You want the thumb to rest right at the center of the neck’s underside. This positioning enables the hand to let the fingers curl and approach the strings from a right angle.

That means your fingertips will hit without accidentally touching the other strings.

Taking the time to get used to this process will go a long way toward improving your skills with this instrument.

It also causes the fingers to hurt more because the tips engage with the strings frequently. You’ll need to keep practicing to build up some calluses. Once they start forming, you won’t feel as much discomfort.

Your hand might cramp when using this position at times. That discomfort typically happens when you’re pressing your thumb too hard into the neck. Try to relieve some of the pressure to see if it feels better.

You can also stretch out the hand by moving the fingers backward a little with counterpressure to decrease the pain levels.

3. Take a final check of the instrument.

If you continue to have problems with unintended dead notes after improving in the first two steps, it’s time to isolate the issue.

You might notice that your Gmaj doesn’t ring as clearly as it should. Play the notes individually, listening for muted tones in each one. Once you find the culprit, it’s time to identify when the sounds end up being a bit muffled.

Is the pressure on the strings correct? Has one of your fretting fingers pressed on two of them instead of one?

Do you have a finger that wants to drop to touch the fretboard?

At this stage, it might not be a playing technique that creates the problem. You might have a string that needs to get replaced. There might be an electronics issue on the instrument, or even the tuner might not be set correctly.

Once you isolate the problem, you’ll want to try to correct it. That’s a process where you keep eliminating items one-by-one until you find a solution.

Best Way to Learn How to Play the Guitar at Home

The best way to practice the guitar at home is to use YouTube videos and lessons apps to work on your technique. As you get to know the instrument better, you’ll train your ear to hear when a chord isn’t played correctly. Once you get to see the hand placement, it helps to learn how to read sheet music.

I highly recommend investing in a student guitar to see if you’ll like playing this instrument. Some people fall in love with the idea of being a musician only to discover that the strings don’t agree with them.

There’s nothing wrong with that outcome. We all have different likes and preferences! It just doesn’t make sense to buy a $5,000 guitar when you’re not sure that you’ll keep playing it.

That’s why the Fender Squier dreadnought acoustic guitar makes sense as an investment. You’ll get the essentials needed to get started, along with an instructional DVD to help you learn your first chords.

This kit comes with a tuner, gig bag, string winder, strap, strings, picks, and more. It’s everything you need to start your journey.

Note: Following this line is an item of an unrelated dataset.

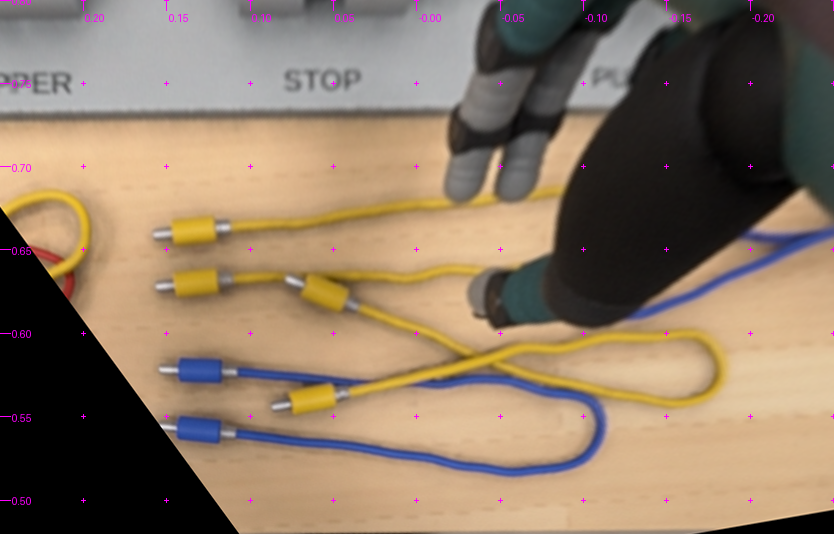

If you want to learn the electric guitar, the best choice is the Squier Bullet Mustang.

It delivers the six-in-line tuners that are the trademark of the Fender brand while using the alternative name.

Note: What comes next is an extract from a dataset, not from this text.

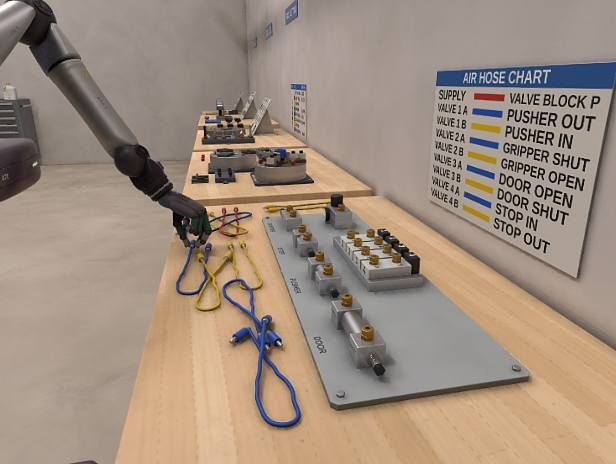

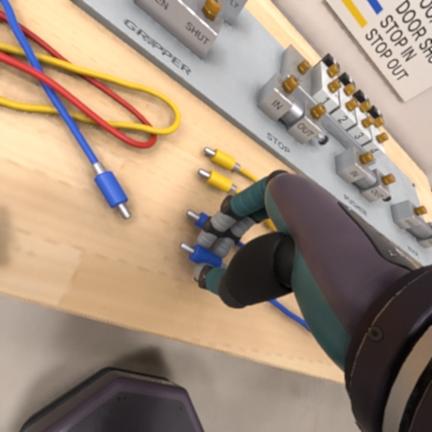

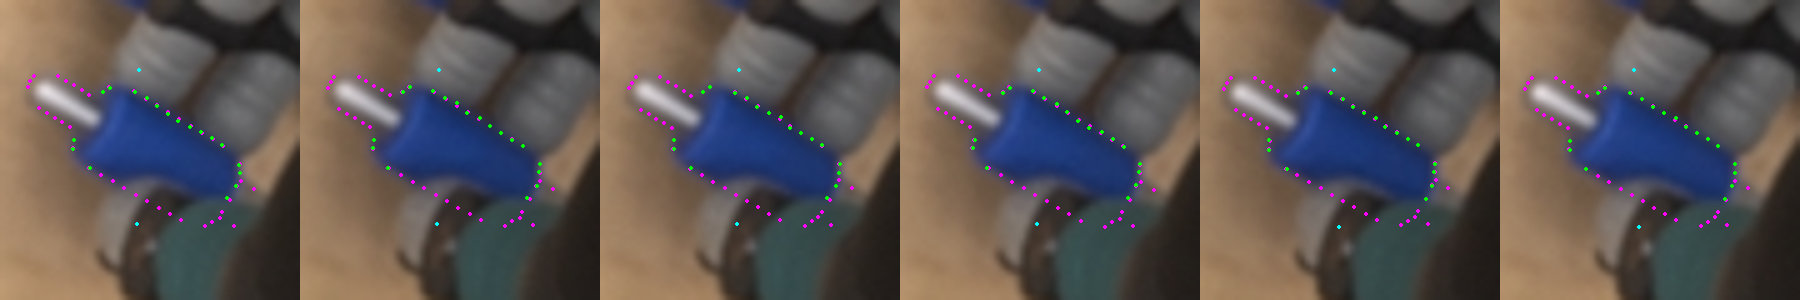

The look and feel of this model are similar to a Strat, but you’ll pay a lot less to start playing.

I love how lightweight it is, creating lots of sustain while delivering authentic notes with the dual humbuckers.

When you prefer to learn how to play the bass, the Squier PJ Electric Bass comes with a beginner’s pack that includes a rumble 15 amp.

It’s an excellent choice for practicing intended dead notes while receiving Fender’s quality and craftsmanship guarantee with your investment. You’ll get a strap and cable with this investment.

Dead notes aren’t great to hear unless the intent is to put them into the music. You’ll see those designations in the sheet music.

With a little practice, you’ll find this technique can take your skills to the next level!